1. Sep 28, 2008

### SilverGirl

1. The problem statement, all variables and given/known data
A rod of length l with a uniform charge per unit length lambda is placed a distance d from the origin along the x axis. A similar rod with the same charge is placed along the y axis. Determine the net electric field intensity at the origin.

2. Relevant equations
Electric Field Intensity is the same as electric field, right? So you would use E=kq/r^2 (substituting d in for r?)

lambda = Q/l

3. The attempt at a solution
I am under the impression the net electric field will be zero, as the charge on the x axis should cancel out the charge on the y axis, right? Or since the rods are d away from the origin, and not actually on the origin, does this automatically mean the field is zero?

Last edited: Sep 28, 2008
2. Sep 28, 2008

### Staff: Mentor

That equation is for the field from a point charge, not a line of charge. Hint: Break the line into segments and add up each of their contributions to the field. You'll have to integrate.
No. If the line charges where on opposite sides of the origin, then you could conclude that their fields would cancel out at the origin. But that's not the case here.
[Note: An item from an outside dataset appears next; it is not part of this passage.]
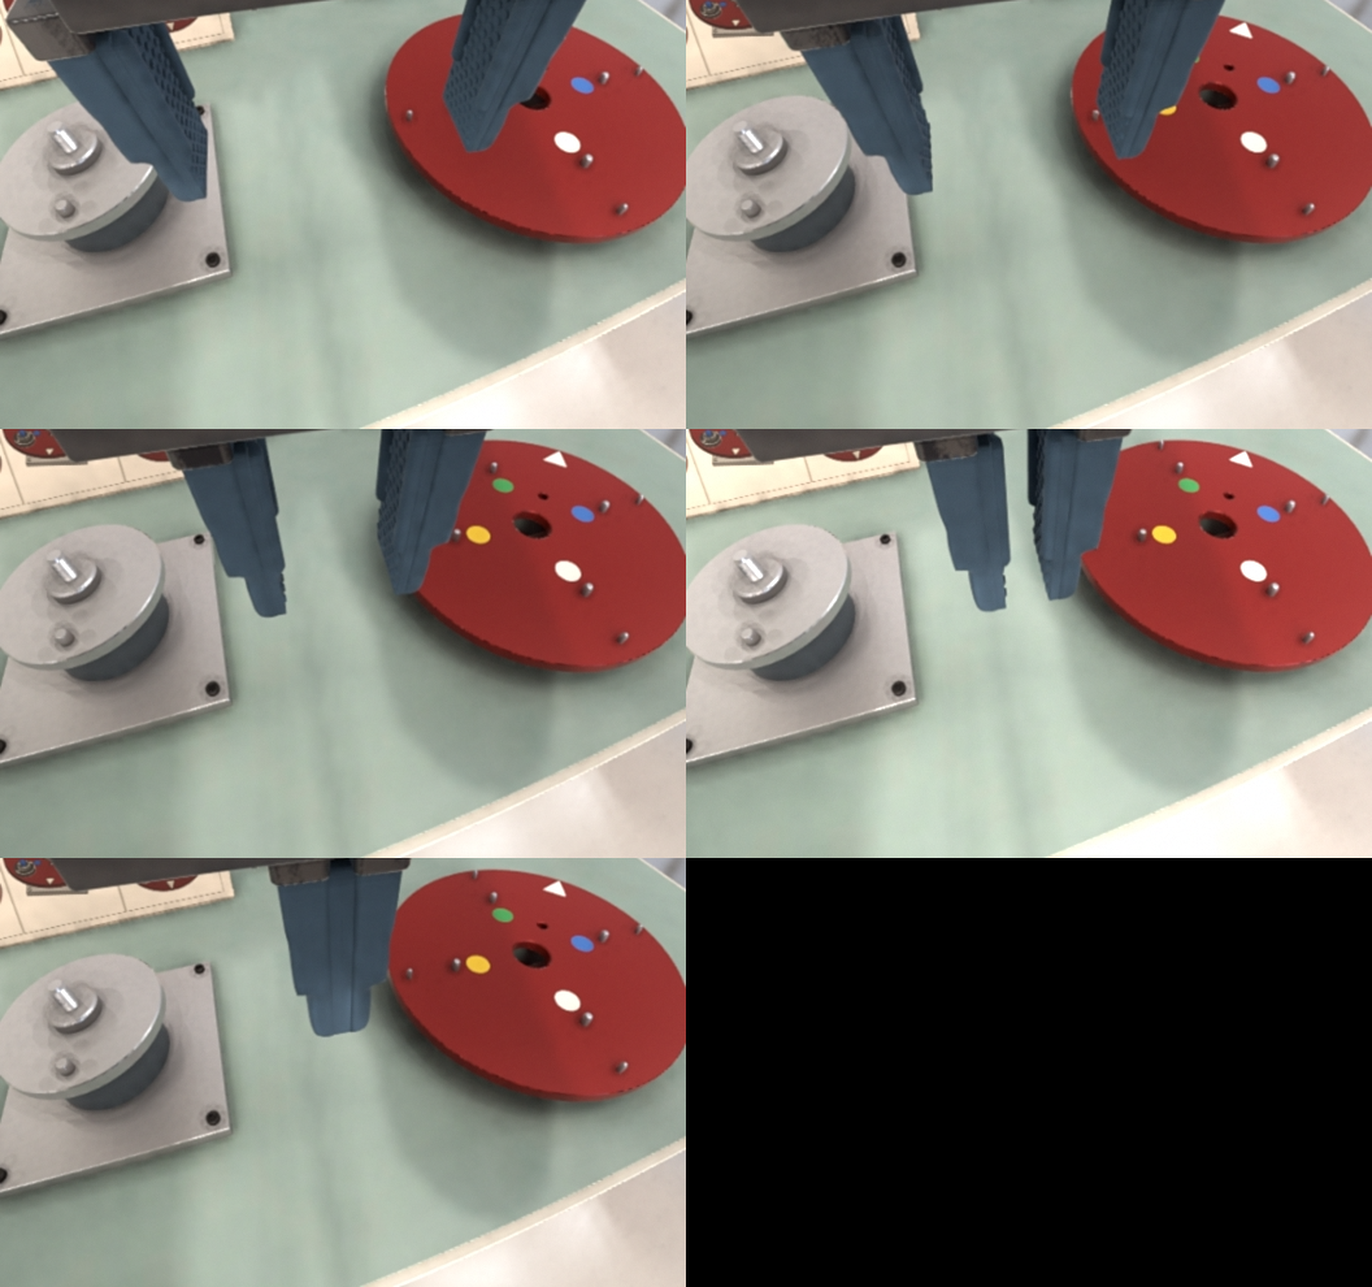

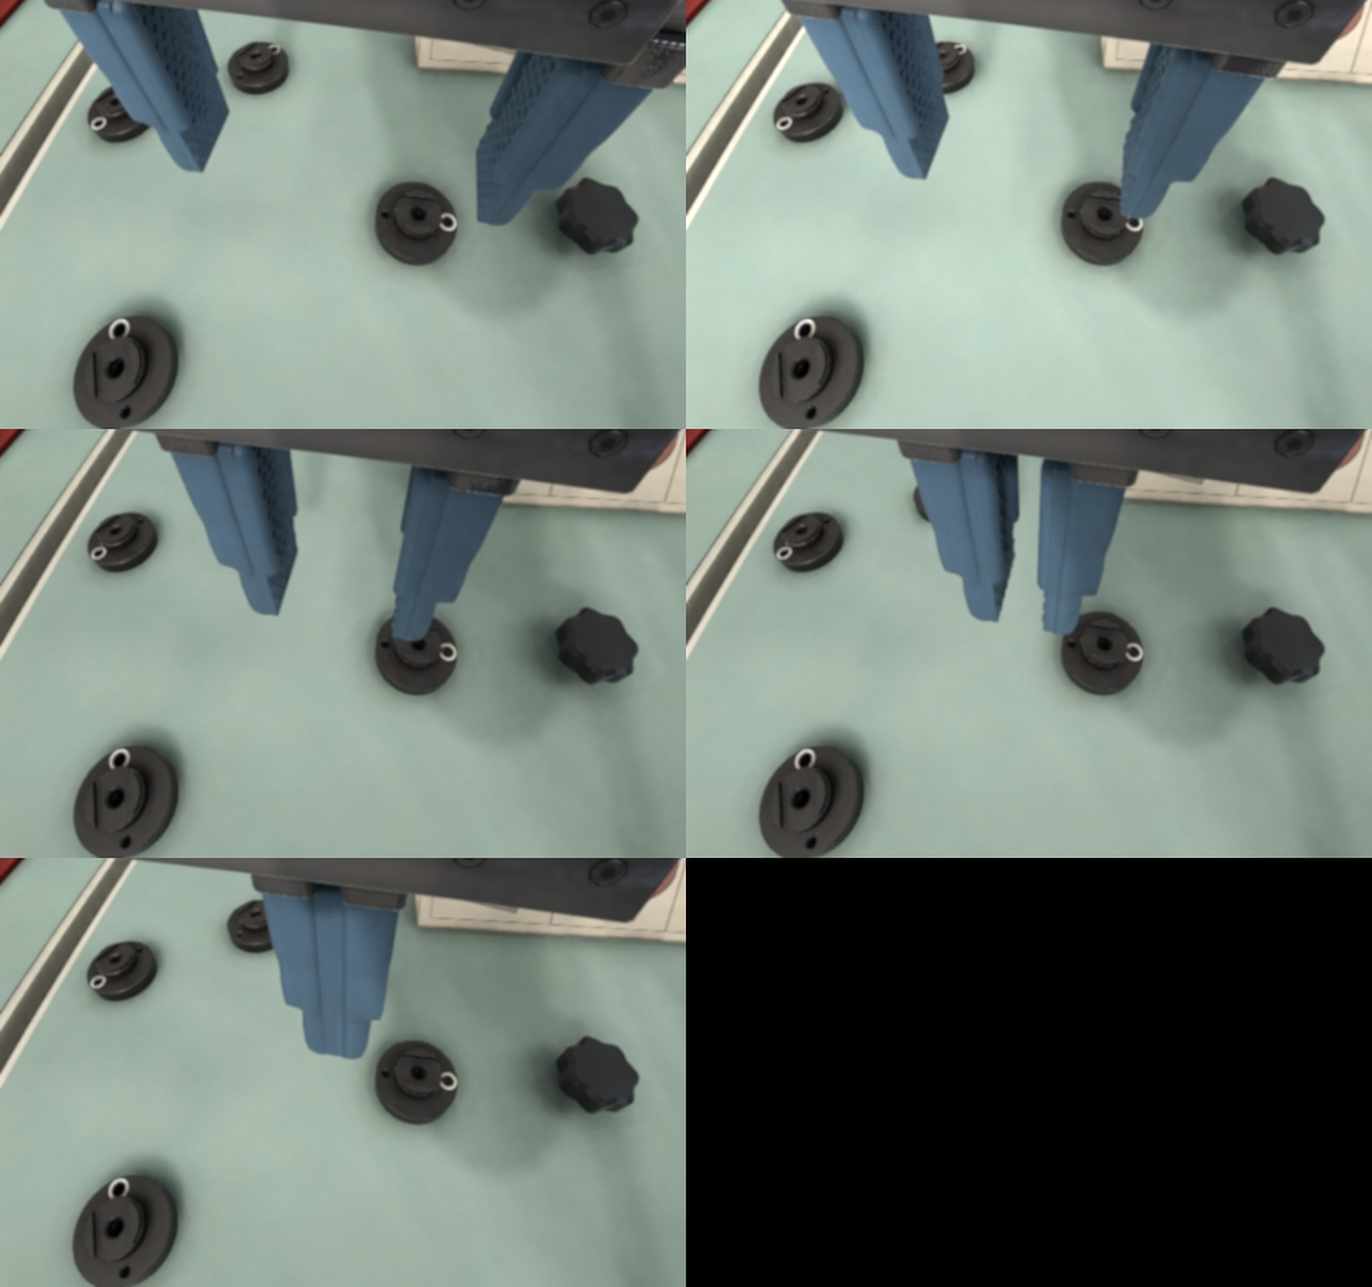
You'll need to find the field contribution from each line charge and then add them up. Don't forget that electric field is a vector.

3. Sep 28, 2008

### SilverGirl

The fields on the x and y are the same though right? So I find one, and can multiply it by 2?

4. Sep 28, 2008

### SilverGirl

So dE = kdq/r^2 ?? r^2 being l^2 + d^2 ?

So dE=(klambda*dl)/(l^2 + d^2)

5. Sep 28, 2008

### Staff: Mentor

The magnitudes are the same, but they have different directions. (So you can't just multiply by 2 to get their total.)

6. Sep 28, 2008

### SilverGirl

So the components for the x and y axis are the same in magnitude, but opposite direction? So once you get the components for the one rod, you are able to just change the direction to find the other?

7. Sep 28, 2008

### SilverGirl

I feel so confused. Right now I have for the rod on the y axis:

Ex = k*lambda*x*(1/x^2)(sinA)(limit A1-A2)

Ex = (k*lambda)/x *{[(l+d)/SQRT(l^2+d^2)] - -(l+d)/SQRT(l^2+d^2)]
Ex = [2k*lambda*(l+d)]/[x * SQRT(l^2+d^2]

8. Sep 28, 2008

### Staff: Mentor

Can we assume that this rod is parallel to the x axis (actually, directly along the x-axis), not perpendicular to it?

9. Sep 28, 2008

### SilverGirl

The picture which I did not include (sorry about that), shows both rods directly on their respective axis

10. Sep 28, 2008

### Staff: Mentor

Good, as I had imagined it. The differential field element from a segment dx, ignoring signs, would be given by:

$$dE = \frac{k \lambda}{x^2} dx$$

Take the integral over the proper limits, from x = d to d + l.

11. Sep 28, 2008

### SilverGirl

Thanks very much. I have never done intergration before, so I am not really sure what it means and how to do it. Do you take out the k*lambda/x^2 first?

12. Sep 28, 2008

### Staff: Mentor

The k*lambda is a constant, so it just tags along. What's the integral (anti-derivative) of 1/x^2?

13. Sep 28, 2008

### SilverGirl

I have done derivatives before, but never antiderivatives before and am not sure. Just giving a wild guess would be, x ?

14. Sep 29, 2008

### Defennder

An anti-derivative of a function f(x) is simply a function g(x) such that when it is differentiated, it gives you f(x). So in this case, the question becomes: What must you differentiate in order to give you 1/x^2?

15. Sep 29, 2008

### Staff: Mentor

There's nothing wrong with guessing an antiderivative, but then you must immediately check if your guess was correct by taking the derivative. Try it.